Вкрадчивая мягкость была не более привлекательна, чем инквизиторская цепкость. Я продолжала безмолвствовать. Тогда он вошел в комнату, уселся на скамейку ярдах в двух от меня и с завидным упорством и несвойственным ему терпением попытался втянуть меня в разговор, но попытки его оказались тщетными, поскольку говорить я была просто не в состоянии. В конце концов я стала умолять его оставить меня одну, но голос у меня дрогнул, я закрыла лицо руками и, уронив голову на стол, беззвучно и горько разрыдалась. Он посидел еще немного. Я не подняла головы и не произнесла ни слова, пока не услышала стука закрывающейся двери и звука удаляющихся шагов. Слезы принесли мне облегчение. Я успела промыть глаза до завтрака и появилась в столовой, как мне кажется, в таком же благопристойном виде, что и все остальные. Разумеется, я пребывала не в столь оживленном настроении, как сидевшая напротив юная девица, которая вперила в меня сверкающие весельем глаза и без лишних церемоний протянула мне через стол белую ручку, чтобы я ее пожала. Путешествие, развлечения и возможность пофлиртовать явно пошли мисс Фэншо на пользу: она поправилась, щеки округлились и стали похожи на яблочки. В последний раз я видела ее в изящном вечернем туалете. Нельзя сказать, что сейчас, в будничном платье свободного покроя, сшитом из темно-синей материи в дымчато-черную клетку, она выглядела менее очаровательной. По-моему, этот неяркий утренний наряд даже подчеркивал ее красоту, оттеняя белизну кожи, свежесть румянца и великолепие золотистых волос.

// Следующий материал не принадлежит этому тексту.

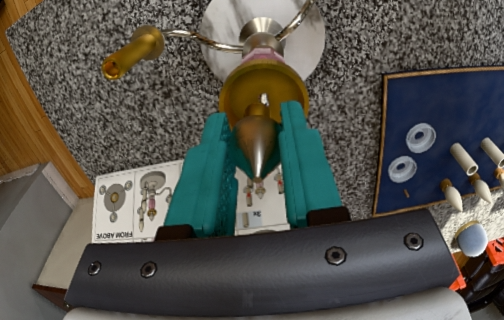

— Рада, что вы вернулись, Тимон,[183] — сказала она. «Тимон» было одно из доброго десятка прозвищ, которыми она награждала меня. — Вы представить себе не можете, как мне не хватало вас в этой мрачной дыре.
— Да неужели? Значит, вы припасли для меня работу — например починить вам чулки. — Я ни на мгновение не допускала мысли, что Джиневра способна быть бескорыстной.

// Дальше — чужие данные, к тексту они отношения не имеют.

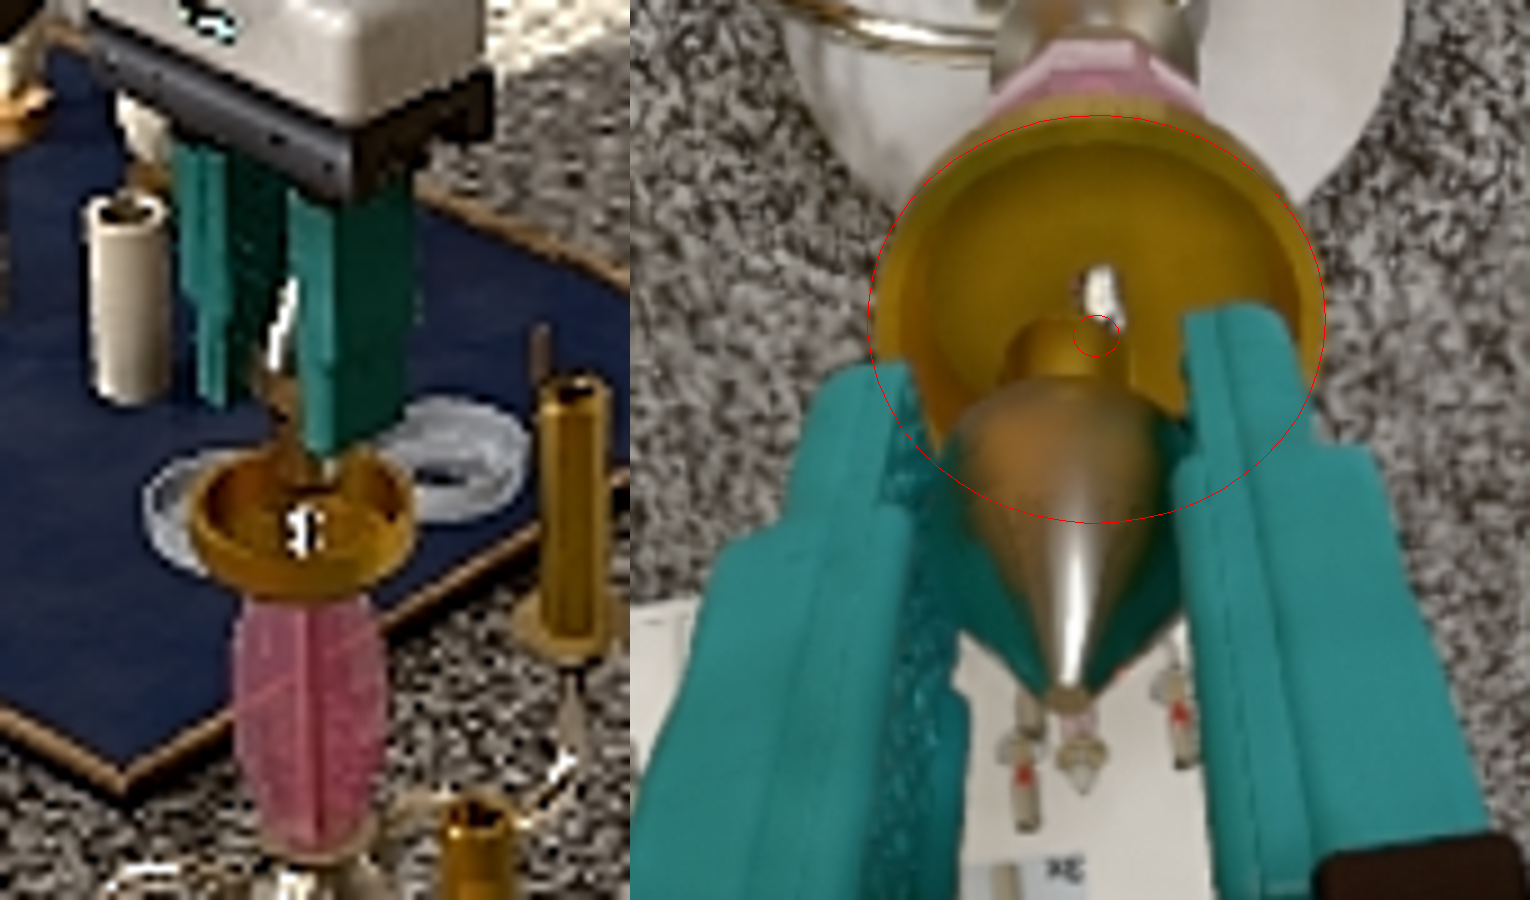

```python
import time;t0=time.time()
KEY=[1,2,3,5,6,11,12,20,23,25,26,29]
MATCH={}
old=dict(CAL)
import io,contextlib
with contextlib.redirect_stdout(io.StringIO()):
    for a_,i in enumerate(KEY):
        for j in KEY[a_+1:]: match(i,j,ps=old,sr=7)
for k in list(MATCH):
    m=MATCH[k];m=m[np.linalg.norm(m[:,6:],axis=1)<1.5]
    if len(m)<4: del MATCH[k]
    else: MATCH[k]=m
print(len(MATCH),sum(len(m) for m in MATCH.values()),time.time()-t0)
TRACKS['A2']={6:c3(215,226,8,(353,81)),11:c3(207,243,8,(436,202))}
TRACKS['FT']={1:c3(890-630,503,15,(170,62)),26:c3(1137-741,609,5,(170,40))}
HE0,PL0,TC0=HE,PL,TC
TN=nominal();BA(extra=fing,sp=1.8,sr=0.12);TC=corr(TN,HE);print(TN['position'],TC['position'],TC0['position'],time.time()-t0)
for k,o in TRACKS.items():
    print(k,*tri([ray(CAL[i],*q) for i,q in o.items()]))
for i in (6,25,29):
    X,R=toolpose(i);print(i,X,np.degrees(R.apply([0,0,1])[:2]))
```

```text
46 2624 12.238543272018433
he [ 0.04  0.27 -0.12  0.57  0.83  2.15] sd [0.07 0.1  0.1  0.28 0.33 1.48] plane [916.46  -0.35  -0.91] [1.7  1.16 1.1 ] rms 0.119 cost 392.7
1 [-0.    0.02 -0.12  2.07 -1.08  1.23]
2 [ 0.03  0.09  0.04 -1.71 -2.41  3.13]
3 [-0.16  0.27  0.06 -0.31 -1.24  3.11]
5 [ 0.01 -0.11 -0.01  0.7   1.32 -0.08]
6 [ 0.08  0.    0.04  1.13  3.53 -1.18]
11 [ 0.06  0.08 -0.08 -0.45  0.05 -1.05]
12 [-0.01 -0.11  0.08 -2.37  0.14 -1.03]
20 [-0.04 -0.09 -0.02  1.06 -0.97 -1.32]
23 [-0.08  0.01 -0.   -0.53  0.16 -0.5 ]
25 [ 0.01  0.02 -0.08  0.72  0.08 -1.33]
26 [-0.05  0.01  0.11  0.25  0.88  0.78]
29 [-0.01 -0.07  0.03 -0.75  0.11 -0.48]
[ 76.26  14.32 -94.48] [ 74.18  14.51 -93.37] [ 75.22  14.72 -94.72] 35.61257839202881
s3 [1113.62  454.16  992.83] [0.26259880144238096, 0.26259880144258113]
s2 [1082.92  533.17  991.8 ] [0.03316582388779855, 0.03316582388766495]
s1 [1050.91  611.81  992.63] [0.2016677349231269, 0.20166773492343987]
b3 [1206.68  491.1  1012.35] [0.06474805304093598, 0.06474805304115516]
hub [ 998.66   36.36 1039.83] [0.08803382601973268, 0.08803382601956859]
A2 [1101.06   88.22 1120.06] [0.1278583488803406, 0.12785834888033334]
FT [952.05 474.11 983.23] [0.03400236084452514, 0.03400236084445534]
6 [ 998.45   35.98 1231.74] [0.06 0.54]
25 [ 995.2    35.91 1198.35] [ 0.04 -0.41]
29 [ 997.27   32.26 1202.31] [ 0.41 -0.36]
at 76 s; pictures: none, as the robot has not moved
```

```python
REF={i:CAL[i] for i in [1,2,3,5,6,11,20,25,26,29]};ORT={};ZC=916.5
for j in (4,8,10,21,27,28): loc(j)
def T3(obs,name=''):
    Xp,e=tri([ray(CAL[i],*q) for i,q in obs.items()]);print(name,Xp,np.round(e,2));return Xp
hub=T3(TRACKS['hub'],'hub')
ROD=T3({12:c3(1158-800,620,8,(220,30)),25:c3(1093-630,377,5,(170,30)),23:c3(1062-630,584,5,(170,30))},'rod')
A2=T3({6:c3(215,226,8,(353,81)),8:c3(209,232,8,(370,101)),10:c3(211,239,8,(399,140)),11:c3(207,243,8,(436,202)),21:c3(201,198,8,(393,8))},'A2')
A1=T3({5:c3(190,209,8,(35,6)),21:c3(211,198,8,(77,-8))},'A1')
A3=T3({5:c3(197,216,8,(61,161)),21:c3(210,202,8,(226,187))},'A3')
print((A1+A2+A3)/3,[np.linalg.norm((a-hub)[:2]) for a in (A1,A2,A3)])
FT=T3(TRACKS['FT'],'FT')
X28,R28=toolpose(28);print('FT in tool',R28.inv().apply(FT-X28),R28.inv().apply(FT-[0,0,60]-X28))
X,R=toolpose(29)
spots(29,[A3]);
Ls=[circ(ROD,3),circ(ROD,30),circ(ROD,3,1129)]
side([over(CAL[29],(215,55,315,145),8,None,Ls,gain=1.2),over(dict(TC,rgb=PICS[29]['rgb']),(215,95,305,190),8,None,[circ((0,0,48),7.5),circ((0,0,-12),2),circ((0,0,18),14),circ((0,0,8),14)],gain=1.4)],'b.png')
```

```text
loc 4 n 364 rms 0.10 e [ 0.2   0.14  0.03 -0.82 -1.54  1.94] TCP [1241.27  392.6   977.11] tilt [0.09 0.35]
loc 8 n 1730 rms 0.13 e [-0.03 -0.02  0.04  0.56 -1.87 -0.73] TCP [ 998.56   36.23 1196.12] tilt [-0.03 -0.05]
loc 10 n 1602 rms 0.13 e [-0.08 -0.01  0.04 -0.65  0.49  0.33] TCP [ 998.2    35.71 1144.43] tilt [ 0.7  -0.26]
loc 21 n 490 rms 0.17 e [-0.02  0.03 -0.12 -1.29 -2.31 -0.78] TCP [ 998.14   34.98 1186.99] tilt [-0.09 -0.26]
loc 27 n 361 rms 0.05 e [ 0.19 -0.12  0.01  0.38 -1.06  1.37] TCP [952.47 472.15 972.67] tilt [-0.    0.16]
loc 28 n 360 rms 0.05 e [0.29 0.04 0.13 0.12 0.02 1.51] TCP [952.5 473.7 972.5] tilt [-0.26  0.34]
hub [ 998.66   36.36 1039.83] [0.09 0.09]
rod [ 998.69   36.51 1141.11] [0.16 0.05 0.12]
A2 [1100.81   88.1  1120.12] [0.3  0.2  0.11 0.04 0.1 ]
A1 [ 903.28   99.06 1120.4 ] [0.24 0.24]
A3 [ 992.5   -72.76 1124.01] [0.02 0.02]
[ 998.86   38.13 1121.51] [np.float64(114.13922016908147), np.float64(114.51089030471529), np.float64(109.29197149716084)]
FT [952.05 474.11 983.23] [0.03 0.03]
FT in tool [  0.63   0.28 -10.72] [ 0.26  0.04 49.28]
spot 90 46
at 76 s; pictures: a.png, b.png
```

— Брюзга и ворчунья, как всегда! — воскликнула она. — Я иного и не ожидала — вы не были бы собой, если бы перестали делать выговоры. Послушайте, бабуся, надеюсь, вы по-прежнему обожаете кофе и не любите булочки. Давайте меняться!
— Как вам угодно.
Дело в том, что у нас установился выгодный для обеих обычай: Джиневре не нравился здешний кофе, потому что на ее вкус он был недостаточно крепким и сладким, но зато она, как и всякая здоровая школьница, питала пристрастие к действительно очень вкусным и свежим булочкам, которые подавали на завтрак. Так как порция была для меня слишком велика, я отдавала половину Джиневре, и только ей, хотя многие не отказались бы от добавки; она же взамен жертвовала мне свой кофе. В то утро мне это было особенно кстати — есть я не хотела, но во рту пересохло от жажды. Сама не знаю, почему я всегда отдавала булочки именно Джиневре и почему, если приходилось пить из одной посуды — например когда мы отправлялись на долгую прогулку за город и заходили перекусить куда-нибудь на ферму, — я всегда устраивала так, чтобы моей компаньонкой была она и, будь то светлое пиво, сладкое вино или парное молоко, обычно отдавала ей львиную долю. Какова бы ни была причина, я поступала именно так, и ей это было на руку. Поэтому, хоть мы бранились чуть не каждый день, до полного разрыва дело не доходило.
После завтрака я обычно удалялась в комнату старшего класса и там, наедине с собой, читала, а чаще сидела и размышляла до девяти часов, когда по звонку открывались все двери и в школу врывалась толпа пансионерок, приходящих кто только на занятия, а кто на целый день, до самого вечера. Звонок этот служил сигналом для начала шумного делового дня, который тянулся без отдыха до пяти часов пополудни.
В то утро, едва я уселась, послышался стук в дверь.
— Pardon, Mademoiselle,[184] — произнесла, бесшумно войдя в комнату, пансионерка. Она взяла с парты нужную ей книгу или тетрадь и удалилась на цыпочках, пробормотав, когда проходила мимо меня: — Que Mademoiselle est appliquée![185]